Devant cette question, les représentants syndicaux de l’Ircantec sont divisés. Certains refusent tout investissement dans l’armement ; d’autres distinguent les segments « acceptables », comme la cybersécurité. Mais dans un monde où les « guerres hybrides » redéfinissent les menaces, la guerre ne peut-elle pas surgir de n’importe où ? Aujourd’hui, la frontière entre civil et militaire s’effrite. Les drones, l’intelligence artificielle, la cybersécurité sont des technologies duales, elles brouillent les pistes. « Le drone n’est pas militaire ou civil en soi : tout dépend de ce qu’on en fait », rappelait Guillaume Houel, expert en technologies de défense, lors du colloque Ethique & Investissement.
L’épargnant, otage ou acteur ?
À l’évidence, les conflits ne se financent pas par magie, mais par des flux d’argent, des emprunts, ou des investissements. Des flux dans lesquels notre épargne, directement ou indirectement, est souvent embarquée. L’épargne des Français atteint des sommets historiques : 6 600 milliards d’euros fin 2025, soit près de trois fois le PIB national ! Croyez-vous que votre épargne dort ? Bien sûr que non.
Alors, à l’heure où les États et les institutions européennes multiplient les initiatives pour intégrer la finance privée dans l’effort stratégique de défense, il est bon de regarder le contenu de son portefeuille d’actifs financiers et d’interroger son banquier. En France, Bpifrance et la DGA ont lancé un fonds d’investissement dédié à l’effort de défense, accessible aux particuliers dès 500 €, afin de mobiliser l’épargne privée vers la Base Industrielle et Technologique de Défense (BITD) française. Au niveau européen, des instruments comme SAFE (Security Action for Europe) ou le Fonds européen de la défense (FED) soutiennent la recherche et le développement militaire. Chacun fera comme il voudra, l’avantage de ces placements est qu’ils sont clairement identifiés.
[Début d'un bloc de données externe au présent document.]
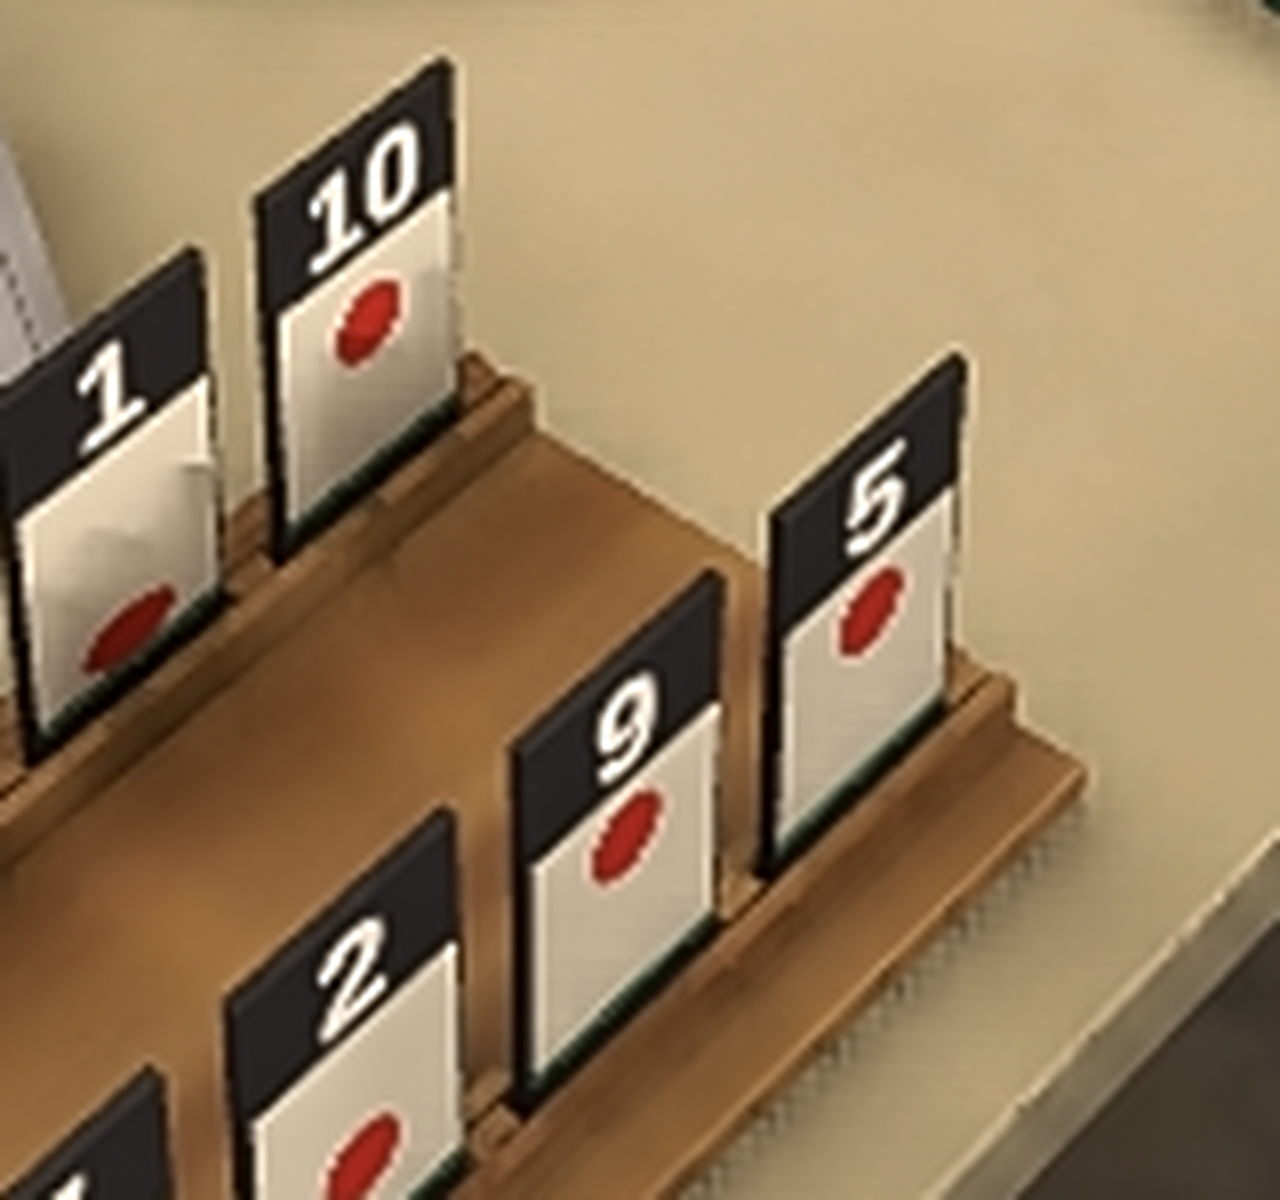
Mais où est la limite ? Quand l’épargne des Français, empaquetée dans des livrets, des plans d’épargne ou des produits structurés, finance-t-elle la paix, et quand alimente-t-elle la guerre ? La finance ne peut plus se permettre d’opérer dans un vide moral. Tout comme les épargnants ne peuvent plus se contenter de fermer les yeux. Nous sommes tous concernés. Chaque euro placé sur un livret, chaque investissement en assurance-vie, chaque action détenue dans un fonds ISR peut, à un moment donné, finir par irriguer (ou pas) des industries qui alimentent les conflits.
L’enjeu n’est pas seulement éthique : il est de préserver la crédibilité de la finance durable, d’anticiper les risques systémiques liés à l’explosion des conflits, et enfin d’aligner les capitaux sur une vision d’un monde où le soutien économique n’est pas un levier de violences. À moins que… Hervé Guez, directeur de la recherche et de l’ISR chez Mirova, pose une question cruciale en conclusion du colloque Ethique & Investissement : « L’investissement responsable restera-t-il un modèle universel, ou deviendra-t-il un modèle purement européen ? »
Et l’Europe sera-t-elle alors un ilôt de résistance isolé, ou une source d’inspiration, un phare pour le monde de demain ? Le débat est ouvert. Il est temps d’y prendre part.